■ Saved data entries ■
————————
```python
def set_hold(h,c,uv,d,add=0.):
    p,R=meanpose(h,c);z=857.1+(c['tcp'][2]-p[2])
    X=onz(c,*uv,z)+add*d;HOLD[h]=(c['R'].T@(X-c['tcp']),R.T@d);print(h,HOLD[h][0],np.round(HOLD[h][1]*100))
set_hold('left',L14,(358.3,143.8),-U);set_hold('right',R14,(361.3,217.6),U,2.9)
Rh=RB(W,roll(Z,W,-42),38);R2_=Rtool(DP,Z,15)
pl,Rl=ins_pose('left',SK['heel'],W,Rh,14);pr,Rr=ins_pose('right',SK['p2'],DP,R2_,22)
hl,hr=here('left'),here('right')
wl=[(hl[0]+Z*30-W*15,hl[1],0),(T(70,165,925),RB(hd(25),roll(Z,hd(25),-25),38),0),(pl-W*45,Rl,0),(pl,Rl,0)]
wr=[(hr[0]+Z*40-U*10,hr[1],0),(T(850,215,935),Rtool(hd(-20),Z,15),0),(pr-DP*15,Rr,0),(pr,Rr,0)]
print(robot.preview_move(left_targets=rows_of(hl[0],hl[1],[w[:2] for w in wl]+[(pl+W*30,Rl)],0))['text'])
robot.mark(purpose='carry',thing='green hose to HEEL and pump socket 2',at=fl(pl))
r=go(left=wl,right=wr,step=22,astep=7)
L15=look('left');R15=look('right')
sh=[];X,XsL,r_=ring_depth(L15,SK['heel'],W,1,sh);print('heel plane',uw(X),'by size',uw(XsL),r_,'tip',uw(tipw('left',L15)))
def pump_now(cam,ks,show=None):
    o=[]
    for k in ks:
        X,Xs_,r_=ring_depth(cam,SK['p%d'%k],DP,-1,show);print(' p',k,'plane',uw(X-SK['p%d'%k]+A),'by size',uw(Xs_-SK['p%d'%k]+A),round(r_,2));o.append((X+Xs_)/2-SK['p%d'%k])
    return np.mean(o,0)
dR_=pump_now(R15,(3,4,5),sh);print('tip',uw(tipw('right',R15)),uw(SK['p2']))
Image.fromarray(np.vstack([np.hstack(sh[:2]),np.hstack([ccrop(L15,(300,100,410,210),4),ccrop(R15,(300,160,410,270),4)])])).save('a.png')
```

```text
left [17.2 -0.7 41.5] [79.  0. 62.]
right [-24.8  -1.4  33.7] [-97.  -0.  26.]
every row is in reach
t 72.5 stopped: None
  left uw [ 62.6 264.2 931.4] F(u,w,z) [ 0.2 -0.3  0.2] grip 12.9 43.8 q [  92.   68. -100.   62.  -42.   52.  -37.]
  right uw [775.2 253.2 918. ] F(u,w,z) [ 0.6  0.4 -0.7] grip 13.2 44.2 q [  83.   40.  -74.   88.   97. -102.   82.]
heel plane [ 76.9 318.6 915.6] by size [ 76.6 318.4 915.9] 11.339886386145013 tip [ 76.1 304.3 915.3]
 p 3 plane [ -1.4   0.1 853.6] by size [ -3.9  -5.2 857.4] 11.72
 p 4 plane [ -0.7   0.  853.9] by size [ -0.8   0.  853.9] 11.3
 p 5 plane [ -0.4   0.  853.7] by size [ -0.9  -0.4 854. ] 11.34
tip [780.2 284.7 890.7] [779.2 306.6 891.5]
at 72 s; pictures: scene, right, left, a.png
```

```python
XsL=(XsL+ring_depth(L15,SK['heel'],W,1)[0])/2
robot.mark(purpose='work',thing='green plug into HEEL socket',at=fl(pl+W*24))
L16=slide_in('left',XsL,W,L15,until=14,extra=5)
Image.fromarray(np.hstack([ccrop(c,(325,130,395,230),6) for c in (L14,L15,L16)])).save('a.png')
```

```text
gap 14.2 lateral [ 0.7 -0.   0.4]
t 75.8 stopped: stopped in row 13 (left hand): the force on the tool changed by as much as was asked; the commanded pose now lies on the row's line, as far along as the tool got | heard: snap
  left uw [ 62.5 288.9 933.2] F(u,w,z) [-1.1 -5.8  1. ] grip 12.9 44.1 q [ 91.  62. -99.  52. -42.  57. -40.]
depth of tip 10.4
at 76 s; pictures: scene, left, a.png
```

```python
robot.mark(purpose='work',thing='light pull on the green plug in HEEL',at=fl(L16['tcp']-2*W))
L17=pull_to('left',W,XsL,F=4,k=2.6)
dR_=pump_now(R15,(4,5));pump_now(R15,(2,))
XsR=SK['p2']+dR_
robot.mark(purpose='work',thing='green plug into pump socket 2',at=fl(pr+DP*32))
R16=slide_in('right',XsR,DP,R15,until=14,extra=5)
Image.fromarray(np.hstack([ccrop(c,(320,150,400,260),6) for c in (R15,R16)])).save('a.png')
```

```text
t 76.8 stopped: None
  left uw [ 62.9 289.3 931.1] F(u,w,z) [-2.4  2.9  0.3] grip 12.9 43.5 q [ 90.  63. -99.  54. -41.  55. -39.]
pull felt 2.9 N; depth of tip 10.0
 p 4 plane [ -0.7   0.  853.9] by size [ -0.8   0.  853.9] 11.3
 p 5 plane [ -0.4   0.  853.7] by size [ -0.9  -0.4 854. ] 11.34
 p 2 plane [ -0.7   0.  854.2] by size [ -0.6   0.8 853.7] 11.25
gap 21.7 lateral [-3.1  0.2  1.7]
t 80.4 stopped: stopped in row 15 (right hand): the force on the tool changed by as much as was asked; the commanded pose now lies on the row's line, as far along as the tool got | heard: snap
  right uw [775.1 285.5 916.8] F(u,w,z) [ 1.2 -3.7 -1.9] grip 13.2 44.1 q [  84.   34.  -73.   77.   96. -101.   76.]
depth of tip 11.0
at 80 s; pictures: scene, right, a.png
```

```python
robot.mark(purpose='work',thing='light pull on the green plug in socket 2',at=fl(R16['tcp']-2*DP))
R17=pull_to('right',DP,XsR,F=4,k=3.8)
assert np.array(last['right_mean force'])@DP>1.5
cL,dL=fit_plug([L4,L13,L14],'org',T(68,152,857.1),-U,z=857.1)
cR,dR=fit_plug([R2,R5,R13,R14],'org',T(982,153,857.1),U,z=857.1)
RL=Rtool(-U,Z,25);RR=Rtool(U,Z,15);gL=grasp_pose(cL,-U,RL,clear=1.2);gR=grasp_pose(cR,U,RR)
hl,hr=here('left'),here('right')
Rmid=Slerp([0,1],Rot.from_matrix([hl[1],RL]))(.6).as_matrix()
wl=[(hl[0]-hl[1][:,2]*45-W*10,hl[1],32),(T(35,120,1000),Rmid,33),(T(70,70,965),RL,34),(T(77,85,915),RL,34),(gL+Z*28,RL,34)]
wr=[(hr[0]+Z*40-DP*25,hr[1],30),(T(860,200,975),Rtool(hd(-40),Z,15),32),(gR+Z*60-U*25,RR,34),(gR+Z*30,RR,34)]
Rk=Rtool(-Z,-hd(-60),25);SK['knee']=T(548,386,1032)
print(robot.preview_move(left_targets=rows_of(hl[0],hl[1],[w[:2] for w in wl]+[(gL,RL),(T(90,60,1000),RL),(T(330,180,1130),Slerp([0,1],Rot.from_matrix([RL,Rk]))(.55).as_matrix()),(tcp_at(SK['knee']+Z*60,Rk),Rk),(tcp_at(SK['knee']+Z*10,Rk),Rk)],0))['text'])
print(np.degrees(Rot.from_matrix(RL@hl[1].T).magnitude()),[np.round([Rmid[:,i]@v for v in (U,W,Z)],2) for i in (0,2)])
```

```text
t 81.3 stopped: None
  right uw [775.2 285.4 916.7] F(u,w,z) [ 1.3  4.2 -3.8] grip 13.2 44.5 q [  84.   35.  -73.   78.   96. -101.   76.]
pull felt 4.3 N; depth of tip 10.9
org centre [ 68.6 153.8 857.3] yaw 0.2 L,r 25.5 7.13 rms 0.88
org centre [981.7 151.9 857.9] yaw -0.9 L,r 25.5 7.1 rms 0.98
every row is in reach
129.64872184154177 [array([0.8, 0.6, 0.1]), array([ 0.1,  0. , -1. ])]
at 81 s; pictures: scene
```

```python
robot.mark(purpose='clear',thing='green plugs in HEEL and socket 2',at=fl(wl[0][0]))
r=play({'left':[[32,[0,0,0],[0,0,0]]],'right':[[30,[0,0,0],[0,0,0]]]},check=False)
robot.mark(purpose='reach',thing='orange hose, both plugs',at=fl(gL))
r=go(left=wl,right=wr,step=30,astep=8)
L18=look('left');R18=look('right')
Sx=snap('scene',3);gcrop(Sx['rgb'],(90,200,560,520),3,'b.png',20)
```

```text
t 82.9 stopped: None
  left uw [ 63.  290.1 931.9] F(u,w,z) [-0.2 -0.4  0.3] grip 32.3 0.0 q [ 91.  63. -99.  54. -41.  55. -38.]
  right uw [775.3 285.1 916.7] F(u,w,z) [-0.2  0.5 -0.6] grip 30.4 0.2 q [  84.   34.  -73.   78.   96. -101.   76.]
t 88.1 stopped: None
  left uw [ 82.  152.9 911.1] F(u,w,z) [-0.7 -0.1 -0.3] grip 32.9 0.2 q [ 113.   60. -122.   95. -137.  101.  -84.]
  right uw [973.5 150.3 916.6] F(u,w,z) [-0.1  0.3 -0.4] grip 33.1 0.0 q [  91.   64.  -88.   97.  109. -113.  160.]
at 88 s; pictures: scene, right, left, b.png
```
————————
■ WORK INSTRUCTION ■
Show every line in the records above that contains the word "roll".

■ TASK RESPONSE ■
Rh=RB(W,roll(Z,W,-42),38);R2_=Rtool(DP,Z,15)
wl=[(hl[0]+Z*30-W*15,hl[1],0),(T(70,165,925),RB(hd(25),roll(Z,hd(25),-25),38),0),(pl-W*45,Rl,0),(pl,Rl,0)]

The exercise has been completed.